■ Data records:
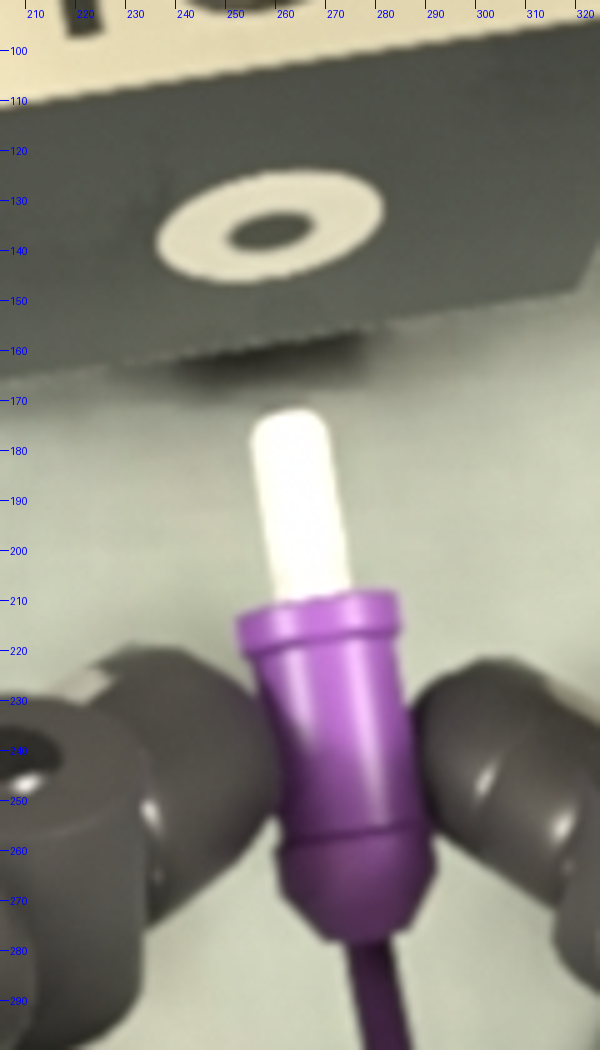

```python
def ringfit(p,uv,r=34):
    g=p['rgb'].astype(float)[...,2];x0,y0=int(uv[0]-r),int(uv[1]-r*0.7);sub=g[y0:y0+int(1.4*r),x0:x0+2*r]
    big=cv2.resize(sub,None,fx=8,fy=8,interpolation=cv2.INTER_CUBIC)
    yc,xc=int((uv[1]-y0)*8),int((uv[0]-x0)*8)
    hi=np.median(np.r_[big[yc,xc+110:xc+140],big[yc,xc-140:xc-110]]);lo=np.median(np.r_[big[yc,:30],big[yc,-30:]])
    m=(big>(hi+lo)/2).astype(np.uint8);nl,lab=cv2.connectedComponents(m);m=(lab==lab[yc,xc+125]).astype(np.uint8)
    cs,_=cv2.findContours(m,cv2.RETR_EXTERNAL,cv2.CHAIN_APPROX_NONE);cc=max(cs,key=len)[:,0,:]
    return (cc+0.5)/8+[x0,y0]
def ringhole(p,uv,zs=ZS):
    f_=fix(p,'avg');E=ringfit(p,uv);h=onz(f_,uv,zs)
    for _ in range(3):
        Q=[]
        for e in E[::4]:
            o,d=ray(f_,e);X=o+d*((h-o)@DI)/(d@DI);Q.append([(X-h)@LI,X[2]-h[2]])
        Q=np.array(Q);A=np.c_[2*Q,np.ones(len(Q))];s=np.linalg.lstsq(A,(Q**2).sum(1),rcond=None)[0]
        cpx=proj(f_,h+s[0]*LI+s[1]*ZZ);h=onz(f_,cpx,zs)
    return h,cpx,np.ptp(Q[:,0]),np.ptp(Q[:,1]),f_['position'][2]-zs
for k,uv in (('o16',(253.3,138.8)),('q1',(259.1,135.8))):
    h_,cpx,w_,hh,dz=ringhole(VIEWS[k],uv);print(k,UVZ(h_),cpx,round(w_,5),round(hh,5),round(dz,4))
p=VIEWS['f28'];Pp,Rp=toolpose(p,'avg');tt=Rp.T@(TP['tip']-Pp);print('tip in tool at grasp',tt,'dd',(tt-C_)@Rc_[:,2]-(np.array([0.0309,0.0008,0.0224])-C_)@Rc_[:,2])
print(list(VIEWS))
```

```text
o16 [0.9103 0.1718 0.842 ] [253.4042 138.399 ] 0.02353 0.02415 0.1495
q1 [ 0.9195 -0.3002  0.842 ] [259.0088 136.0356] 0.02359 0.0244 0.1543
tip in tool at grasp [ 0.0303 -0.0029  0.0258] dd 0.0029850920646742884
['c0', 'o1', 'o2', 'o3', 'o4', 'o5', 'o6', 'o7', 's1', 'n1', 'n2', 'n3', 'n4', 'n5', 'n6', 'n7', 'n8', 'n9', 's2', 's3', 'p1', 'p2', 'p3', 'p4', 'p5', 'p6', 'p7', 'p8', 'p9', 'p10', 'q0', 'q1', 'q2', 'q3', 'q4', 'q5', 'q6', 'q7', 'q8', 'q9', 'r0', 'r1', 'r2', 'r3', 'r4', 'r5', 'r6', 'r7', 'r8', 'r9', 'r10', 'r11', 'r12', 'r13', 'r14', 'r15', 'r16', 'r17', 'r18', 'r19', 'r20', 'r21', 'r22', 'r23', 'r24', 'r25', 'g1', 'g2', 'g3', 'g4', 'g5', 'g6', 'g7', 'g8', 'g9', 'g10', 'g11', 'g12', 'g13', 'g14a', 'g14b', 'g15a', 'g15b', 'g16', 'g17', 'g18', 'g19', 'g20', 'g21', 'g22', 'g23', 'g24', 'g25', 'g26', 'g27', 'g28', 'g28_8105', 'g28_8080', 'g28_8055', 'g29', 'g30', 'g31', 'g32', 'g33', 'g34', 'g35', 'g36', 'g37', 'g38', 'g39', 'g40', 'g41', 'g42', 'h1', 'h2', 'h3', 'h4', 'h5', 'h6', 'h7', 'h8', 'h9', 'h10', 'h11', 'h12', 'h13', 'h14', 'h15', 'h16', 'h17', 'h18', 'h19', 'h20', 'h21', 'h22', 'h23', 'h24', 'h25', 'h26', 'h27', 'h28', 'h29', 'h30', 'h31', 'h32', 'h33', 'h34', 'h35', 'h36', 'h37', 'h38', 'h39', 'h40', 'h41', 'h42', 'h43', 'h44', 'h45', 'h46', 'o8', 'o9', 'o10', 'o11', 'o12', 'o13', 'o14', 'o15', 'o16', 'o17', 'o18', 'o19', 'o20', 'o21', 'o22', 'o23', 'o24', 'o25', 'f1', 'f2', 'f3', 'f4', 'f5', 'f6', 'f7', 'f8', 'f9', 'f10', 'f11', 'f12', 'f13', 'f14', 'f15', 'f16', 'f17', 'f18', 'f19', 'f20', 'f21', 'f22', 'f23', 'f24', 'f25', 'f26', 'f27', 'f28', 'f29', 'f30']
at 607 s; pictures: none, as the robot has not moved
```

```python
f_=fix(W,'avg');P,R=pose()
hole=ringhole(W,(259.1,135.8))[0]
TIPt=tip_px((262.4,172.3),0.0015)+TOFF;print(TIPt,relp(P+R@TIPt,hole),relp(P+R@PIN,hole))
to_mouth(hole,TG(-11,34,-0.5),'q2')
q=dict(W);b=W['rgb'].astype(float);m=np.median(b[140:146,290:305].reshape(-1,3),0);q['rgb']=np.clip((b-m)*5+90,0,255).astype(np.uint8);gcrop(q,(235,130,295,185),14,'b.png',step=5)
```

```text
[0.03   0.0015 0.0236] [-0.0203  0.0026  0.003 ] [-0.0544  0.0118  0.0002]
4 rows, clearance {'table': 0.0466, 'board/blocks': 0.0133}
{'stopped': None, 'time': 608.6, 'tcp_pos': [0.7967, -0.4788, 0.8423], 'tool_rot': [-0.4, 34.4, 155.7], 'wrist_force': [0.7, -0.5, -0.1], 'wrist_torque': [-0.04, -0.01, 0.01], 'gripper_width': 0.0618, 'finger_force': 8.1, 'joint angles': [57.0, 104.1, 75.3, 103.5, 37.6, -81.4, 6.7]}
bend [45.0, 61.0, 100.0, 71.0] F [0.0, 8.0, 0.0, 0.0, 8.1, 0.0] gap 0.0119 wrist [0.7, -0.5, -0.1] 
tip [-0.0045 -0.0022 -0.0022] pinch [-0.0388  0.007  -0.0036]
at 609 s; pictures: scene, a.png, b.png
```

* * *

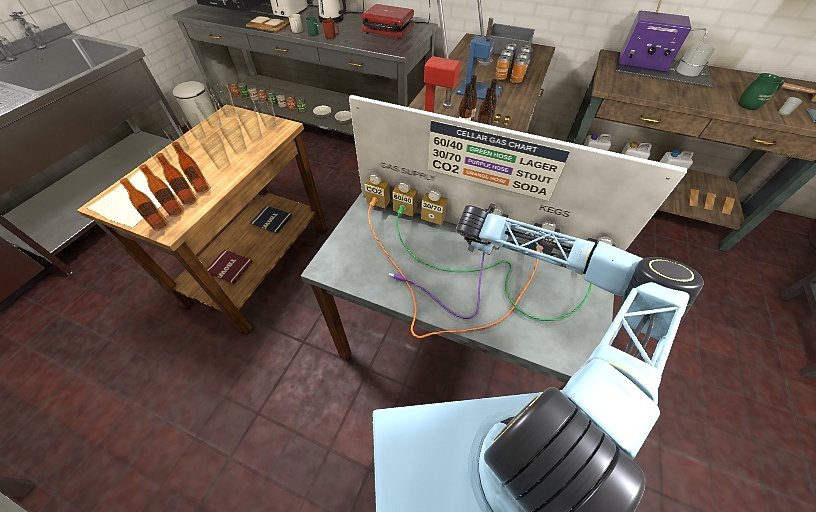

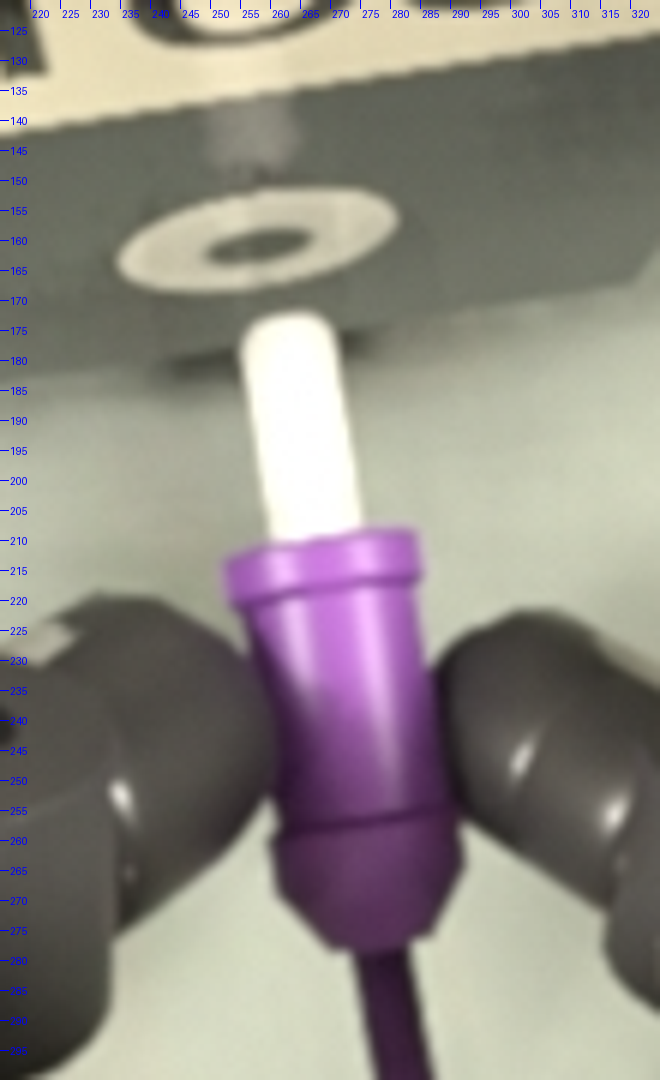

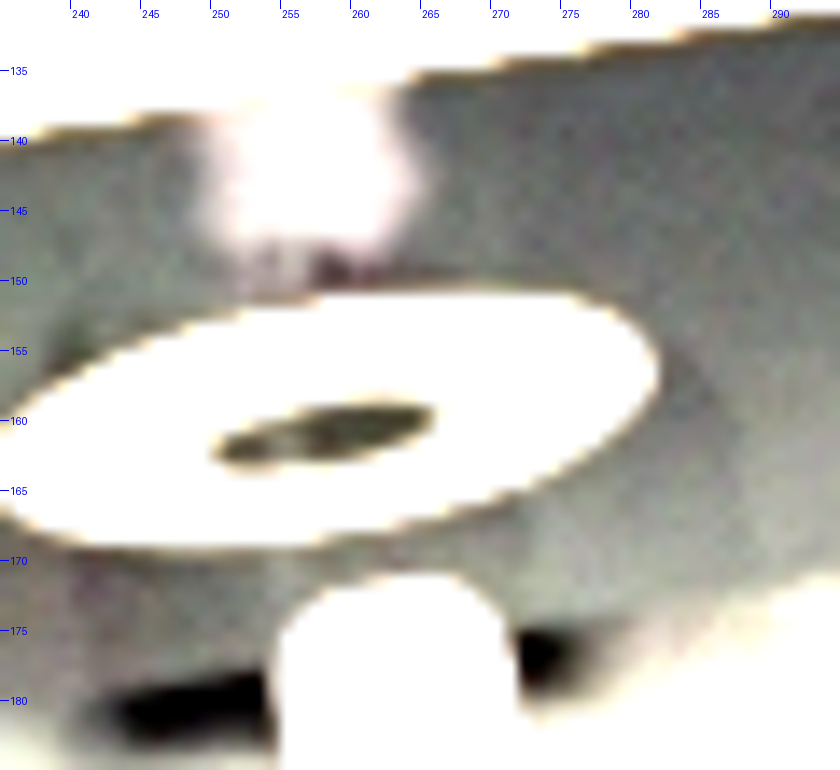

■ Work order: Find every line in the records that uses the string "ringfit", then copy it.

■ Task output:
def ringfit(p,uv,r=34):
    f_=fix(p,'avg');E=ringfit(p,uv);h=onz(f_,uv,zs)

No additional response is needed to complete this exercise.